HealthMamba: An Uncertainty-aware Spatiotemporal Graph State Space Model for Effective and Reliable Healthcare Facility Visit Prediction
Dahai Yu, Lin Jiang, Rongchao Xu, Guang Wang
TL;DR
HealthMamba tackles the need for fine-grained, spatially aware healthcare facility visit forecasting with reliable uncertainty estimates. It introduces a three-part architecture: a Unified Spatiotemporal Context Encoder (STCE) for multi-source fusion, a GraphMamba backbone with adaptive graph learning for hierarchical spatiotemporal modeling, and a multi-faceted uncertainty quantification (UQ) module with node-based, distribution-based, and parameter-based components plus post-hoc calibration. Empirical results on four large-scale U.S. state datasets show about $6.0\%$ improvements in MAE and $3.5\%$ improvements in interval-related metrics over strong baselines, with robust performance across facility types and under abnormal events like pandemics and hurricanes. The approach offers a practical, efficient, and reliable framework for resource planning and emergency response, enabling trustworthy decision-making in public health settings.
Abstract
Healthcare facility visit prediction is essential for optimizing healthcare resource allocation and informing public health policy. Despite advanced machine learning methods being employed for better prediction performance, existing works usually formulate this task as a time-series forecasting problem without considering the intrinsic spatial dependencies of different types of healthcare facilities, and they also fail to provide reliable predictions under abnormal situations such as public emergencies.
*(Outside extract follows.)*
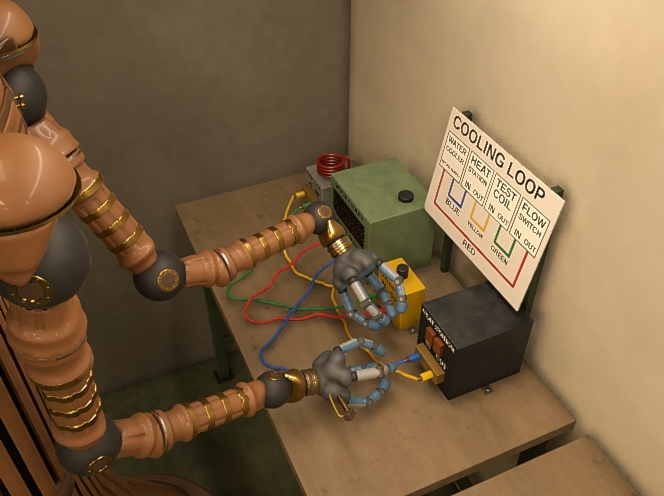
To advance existing research, we propose HealthMamba, an uncertainty-aware spatiotemporal framework for accurate and reliable healthcare facility visit prediction. HealthMamba comprises three key components: (i) a Unified Spatiotemporal Context Encoder that fuses heterogeneous static and dynamic information, (ii) a novel Graph State Space Model called GraphMamba for hierarchical spatiotemporal modeling, and (iii) a comprehensive uncertainty quantification module integrating three uncertainty quantification mechanisms for reliable prediction. We evaluate HealthMamba on four large-scale real-world datasets from California, New York, Texas, and Florida. Results show HealthMamba achieves around 6.0% improvement in prediction accuracy and 3.5% improvement in uncertainty quantification over state-of-the-art baselines.